Topic Highlight
Copyright ©2013 Baishideng Publishing Group Co., Limited. All rights reserved.
World J Gastroenterol. Dec 14, 2013; 19(46): 8489-8501
Published online Dec 14, 2013. doi: 10.3748/wjg.v19.i46.8489
Neo-adjuvant radiotherapy in rectal cancer
Bengt Glimelius
Bengt Glimelius, Department of Radiology, Oncology and Radiation Science, Uppsala University, SE-751 85, Sweden
Author contributions: Glimelius B contributed to the manuscript.
Supported by Swedish Cancer Society
Correspondence to: Bengt Glimelius, MD, Professor of Oncology, Department of Radiology, Oncology and Radiation Science, Uppsala University, S-75105 Uppsala, SE-751 85, Sweden. bengt.glimelius@onkologi.uu.se
Telephone: +46-18-6115513 Fax: +46-18-6111027
Received: September 10, 2013
Revised: October 17, 2013
Accepted: November 1, 2013
Published online: December 14, 2013
Processing time: 98 Days and 13.8 Hours
Abstract

In rectal cancer treatment, attention has focused on the local primary tumour and the regional tumour cell deposits to diminish the risk of a loco-regional recurrence. Several large randomized trials have also shown that combinations of surgery, radiotherapy and chemotherapy have markedly reduced the risk of a loco-regional recurrence, but this has not yet had any major influence on overall survival. The best results have been achieved when the radiotherapy has been given preoperatively. Preoperative radiotherapy improves loco-regional control even when surgery has been optimized to improve lateral clearance, i.e., when a total mesorectal excision has been performed. The relative reduction is then 50%-70%. The value of radiotherapy has not been tested in combination with more extensive surgery including lateral lymph node clearance, as practised in some Asian countries. Many details about how the radiotherapy is performed are still open for discussion, and practice varies between countries. A highly fractionated radiation schedule (5 Gy × 5), proven efficacious in many trials, has gained much popularity in some countries, whereas a conventionally fractionated regimen (1.8-2.0 Gy × 25-28), often combined with chemotherapy, is used in other countries. The additional therapy adds morbidity to the morbidity that surgery causes, and should therefore be administered only when the risk of loco-regional recurrence is sufficiently high. The best integration of the weakest modality, to date the drugs (conventional cytotoxics and biologicals) is not known. A new generation of trials exploring the best sequence of treatments is required. Furthermore, there is a great need to develop predictors of response, so that treatment can be further individualized and not solely based upon clinical factors and anatomic imaging.

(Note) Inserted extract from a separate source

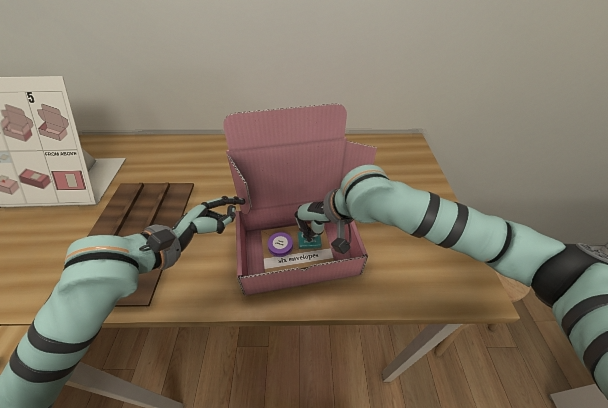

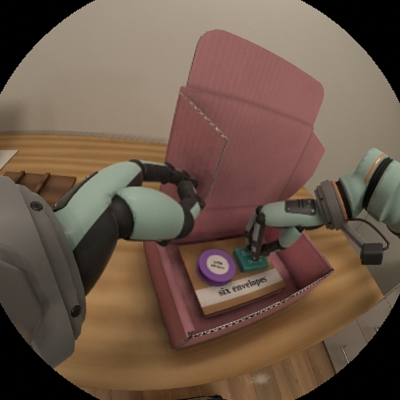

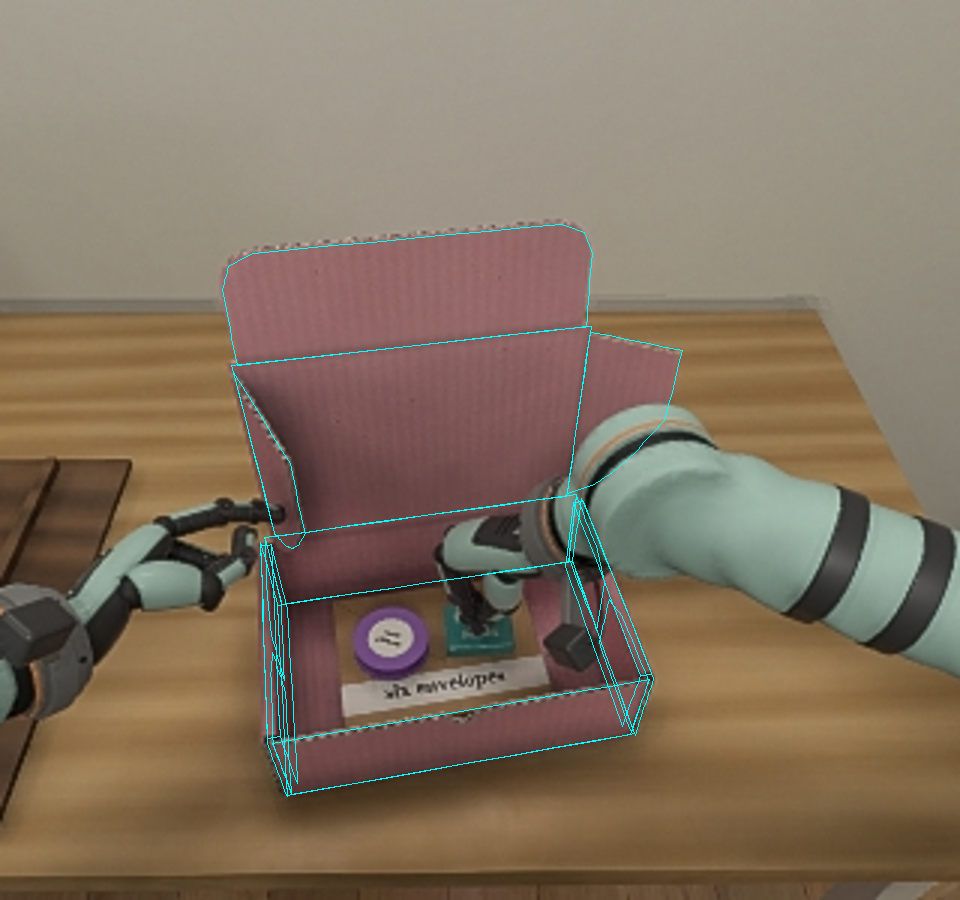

Keywords: Chemotherapy; Chemoradiotherapy; Local control; Multidisciplinary; Organ preservation; Radiotherapy; Randomized trials; Rectal cancer

Core tip: Neo-adjuvant radiotherapy is beneficial to many rectal cancer patients since it reduces the risk of a local failure. Provided surgery is optimized, it does not substantially improve overall survival. This review describes the results of the randomized trials that form the basis for the present treatment recommendations. It also pinpoints reasons for differences in the care of rectal cancer patients seen worldwide. Finally, the concept of organ preservation is critically discussed.